17 Gordon Simms was also an unimpressive witness. His affidavit evidence was similar in many respects to that of Megan Simms. Largely, during his cross-examination, he professed to have a lack of recollection. One of his few purported recollections produced untrue evidence as to when he first became aware of the expiry of the limitation period (some short time before having sworn his affidavit). Apart from other sources of knowledge, he had been present at inter alia the 3 October 2000 conference. I am not satisfied that he was unaware of the limitation period prior to its expiry.
18 The evidence from Mr Poulden was also largely unedifying. His affidavit did not deal inter alia with the matter of the plaintiffs' knowledge of the limitation period. I gained the impression that he was intent on telling the court as little as possible. Like the plaintiffs, he had problems with recollection. To the extent that he had made diary notes, these were not of assistance in relevant matters. His affidavit conveyed the impression of being a product of careful draftsmanship.
19 Broadly speaking, his position seems to be that he was at all times aware of the limitation period and that it had only a short time to run. He seems to have come into the matter in either September or November 1999. His affidavit may be said to have provided miserly detail in respect of relevant matters during the period of his retainer. What he does say falls well short of adequately explaining inter alia the delay that took place during that period.
20 There had been considerable delay prior to his retainer. The material offered to explain that delay also has its inadequacies.
21 There is no evidence of actual prejudice and I am not satisfied that actual prejudice has been demonstrated. The possibility of what has been described as presumptive or general prejudice cannot be discounted.
22 The defendant also contended that the evidence did not reveal a viable cause of action being available to either plaintiff. Whilst I do not accept that submission, it can be observed that the claim sought to be brought on behalf of Gordon Simms appears to be a modest one having slender prospects of success (see inter alia Gifford v Strang Patrick Stevedoring Pty Ltd [2001] NSWCA 175).
23 It is a case where it would seem that the plaintiffs may have a good cause of action against Mr Poulden. The authorities establish that whilst this may be a relevant matter to take into account it is considered to be a matter which does not attract great weight.
24 However, in the circumstances of this case, it seems to me that the knowledge had by the plaintiffs and their solicitors (including the early awareness as to matters of injury, liability and the limitation period) together with the delay and the inadequate explanation given for it are matters which should be given weight. It is not said that knowledge of any relevant issue did not come to either plaintiff until after the limitation period had expired.

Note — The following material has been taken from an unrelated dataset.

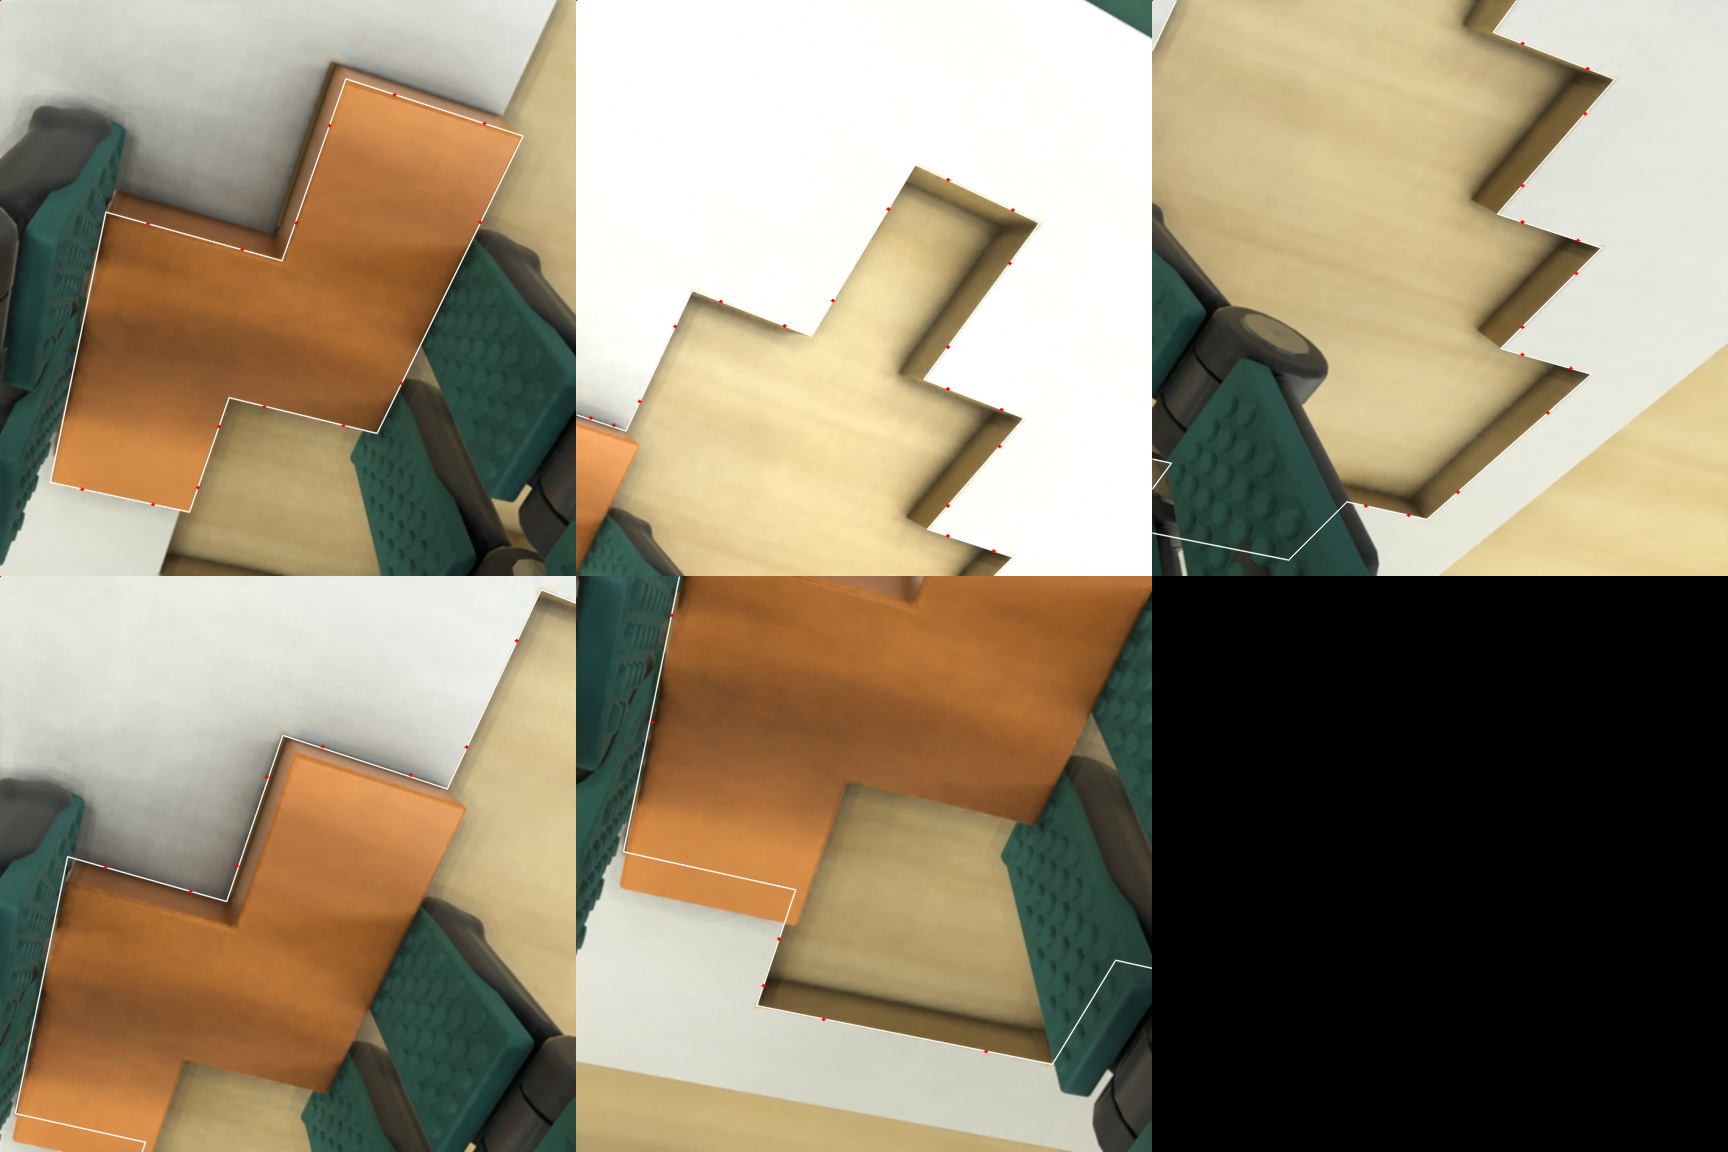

25 As was said in McLean v Sydney Water Corporation [2001] NSWCA 122, it does not follow that in the absence of prejudice (other than general prejudice) and unlikelihood of a fair trial, it will be just and reasonable to grant an extension of time. The extent of awareness of relevant issues is material (see inter alia, (c), (d) and (e) of s 60E (1).
26 In the circumstances of this case, I am not satisfied that the onus borne by each plaintiff has been discharged. Accordingly, I am not satisfied that it is just and reasonable to make an order. Both Notices of Motion are dismissed. In each application, the plaintiff is to pay the costs of the application.